The engineer designing the enclosure of a telescope has therefore the difficult task of finding a compromise in the exposure of the telescope to the wind, which will maximize the overall quality of the observation. Telescope enclosures are a very particular type of buildings, which must fulfill an unusual set of requirements. This situation has produced many different technical solutions, depending on a variety of parameters such as the size and type of the telescope, its geographic and meteorologic location, the type of observations pursued at and various other requirements concerning maintenance, access and operation.
It is important to underline that the problem, such that it is set
nowadays, is quite new.
Until a few years ago, the design of a telescope enclosure was
deemed to a quite straightforward matter and was based on a tradition
of dome building which had been inherited since the time of
refractive telescopes. These traditional concepts were applied
uncritically to make domes for
reflective telescopes with primary mirror sizes larger than 2 3
meters, and constituted an established practice of the art which
was in fact
hiding a basic ignorance of the interaction between a telescope
and its local atmospheric environment, particularly with respect
to the seeing problem. Moreover objective difficulties,
such as the
great variability of the atmospheric environment, hindered
comparisons and benchmarks among the best and largest
telescopes with respect to the real physical limitations to ground
based astronomy.
It was then only when particular circumstances proved unequivocally that some of the concepts traditionally used for the design of telescope enclosures were counterproductive, that innovative research work was undertaken on the subject.

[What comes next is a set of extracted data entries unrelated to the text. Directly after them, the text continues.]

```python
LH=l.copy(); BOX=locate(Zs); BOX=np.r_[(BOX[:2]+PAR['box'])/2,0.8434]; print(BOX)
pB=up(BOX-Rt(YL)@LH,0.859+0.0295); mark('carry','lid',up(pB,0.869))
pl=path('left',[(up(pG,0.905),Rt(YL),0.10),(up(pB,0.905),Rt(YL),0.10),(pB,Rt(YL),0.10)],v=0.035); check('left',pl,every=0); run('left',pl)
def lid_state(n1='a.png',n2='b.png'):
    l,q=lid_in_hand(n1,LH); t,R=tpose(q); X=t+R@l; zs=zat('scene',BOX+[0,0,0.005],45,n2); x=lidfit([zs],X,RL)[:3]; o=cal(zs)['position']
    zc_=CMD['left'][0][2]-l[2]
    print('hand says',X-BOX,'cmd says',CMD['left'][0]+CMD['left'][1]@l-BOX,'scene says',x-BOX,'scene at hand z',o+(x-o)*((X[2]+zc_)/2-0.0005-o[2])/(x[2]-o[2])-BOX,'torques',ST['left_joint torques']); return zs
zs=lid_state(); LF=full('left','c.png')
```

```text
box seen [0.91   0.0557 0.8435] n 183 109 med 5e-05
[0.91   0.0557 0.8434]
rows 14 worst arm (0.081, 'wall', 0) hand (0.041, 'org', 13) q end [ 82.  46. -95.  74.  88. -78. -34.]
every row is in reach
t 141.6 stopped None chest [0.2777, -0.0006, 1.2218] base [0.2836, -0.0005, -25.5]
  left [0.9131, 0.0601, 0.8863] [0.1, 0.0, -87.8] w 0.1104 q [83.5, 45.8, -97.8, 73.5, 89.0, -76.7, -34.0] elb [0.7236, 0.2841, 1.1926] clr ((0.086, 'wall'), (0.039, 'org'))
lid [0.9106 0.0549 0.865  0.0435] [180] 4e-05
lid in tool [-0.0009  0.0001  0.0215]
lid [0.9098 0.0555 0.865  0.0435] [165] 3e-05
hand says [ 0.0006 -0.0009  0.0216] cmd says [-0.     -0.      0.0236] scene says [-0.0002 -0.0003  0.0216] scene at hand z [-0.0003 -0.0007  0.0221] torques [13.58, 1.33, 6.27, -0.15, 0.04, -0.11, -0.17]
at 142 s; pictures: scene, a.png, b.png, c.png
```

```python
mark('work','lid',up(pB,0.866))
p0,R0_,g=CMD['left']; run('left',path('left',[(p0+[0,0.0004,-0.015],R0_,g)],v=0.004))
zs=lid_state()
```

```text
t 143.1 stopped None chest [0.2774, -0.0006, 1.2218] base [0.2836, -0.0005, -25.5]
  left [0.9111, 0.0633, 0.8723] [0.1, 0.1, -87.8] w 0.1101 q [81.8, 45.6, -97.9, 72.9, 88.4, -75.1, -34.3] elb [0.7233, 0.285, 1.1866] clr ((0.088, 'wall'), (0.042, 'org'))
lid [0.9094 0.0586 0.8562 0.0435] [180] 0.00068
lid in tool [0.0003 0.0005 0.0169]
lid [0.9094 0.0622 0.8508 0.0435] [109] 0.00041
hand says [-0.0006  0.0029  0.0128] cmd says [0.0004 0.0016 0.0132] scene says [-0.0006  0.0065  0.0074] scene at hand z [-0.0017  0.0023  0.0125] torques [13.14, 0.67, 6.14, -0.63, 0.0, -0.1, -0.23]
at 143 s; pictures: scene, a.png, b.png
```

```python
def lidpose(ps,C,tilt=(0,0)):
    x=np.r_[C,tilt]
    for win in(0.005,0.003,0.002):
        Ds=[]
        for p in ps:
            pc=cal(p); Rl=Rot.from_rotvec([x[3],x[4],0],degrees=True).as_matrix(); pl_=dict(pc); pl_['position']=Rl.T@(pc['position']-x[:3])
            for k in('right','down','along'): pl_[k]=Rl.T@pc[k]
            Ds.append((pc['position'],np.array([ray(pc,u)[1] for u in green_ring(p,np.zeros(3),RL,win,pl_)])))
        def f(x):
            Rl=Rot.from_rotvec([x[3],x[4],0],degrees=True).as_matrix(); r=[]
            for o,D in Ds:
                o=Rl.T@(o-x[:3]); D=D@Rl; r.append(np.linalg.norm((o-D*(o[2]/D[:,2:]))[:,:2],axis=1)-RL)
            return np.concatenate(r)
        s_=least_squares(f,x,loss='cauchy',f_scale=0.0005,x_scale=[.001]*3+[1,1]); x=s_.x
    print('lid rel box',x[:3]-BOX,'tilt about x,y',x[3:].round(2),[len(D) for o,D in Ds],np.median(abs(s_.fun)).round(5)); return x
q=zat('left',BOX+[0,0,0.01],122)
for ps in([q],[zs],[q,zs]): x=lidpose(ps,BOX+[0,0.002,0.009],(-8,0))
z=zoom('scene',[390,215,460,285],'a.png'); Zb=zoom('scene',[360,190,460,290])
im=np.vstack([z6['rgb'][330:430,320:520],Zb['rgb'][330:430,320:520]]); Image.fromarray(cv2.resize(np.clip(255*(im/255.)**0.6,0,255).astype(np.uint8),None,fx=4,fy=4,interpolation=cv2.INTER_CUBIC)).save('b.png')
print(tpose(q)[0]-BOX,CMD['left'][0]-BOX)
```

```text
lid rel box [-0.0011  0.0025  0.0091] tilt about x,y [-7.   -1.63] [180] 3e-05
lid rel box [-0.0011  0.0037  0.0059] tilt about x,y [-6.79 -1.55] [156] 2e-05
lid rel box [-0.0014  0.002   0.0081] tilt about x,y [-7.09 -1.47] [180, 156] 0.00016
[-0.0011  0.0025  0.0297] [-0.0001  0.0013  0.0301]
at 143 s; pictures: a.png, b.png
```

Most of the work presented in this dissertation was performed in the
framework of the development of the new Very Large Telescope (VLT)
observatory by the European Southern
Observatory (ESO). The VLT observatory will be constituted by four 8-m
telescopes which will eventually
be able to combine their light beams into a single image. When
completed near the year 2000, the VLT will be the largest astronomical
observatory in the world.
Because the VLT project was started without prejudiced ideas, the development of the VLT covered a wide spectrum of conditions and design solutions. As a consequence this work should have applications well beyond the scope of the VLT project, and has the ambition to become a reference for the design of telescope enclosures.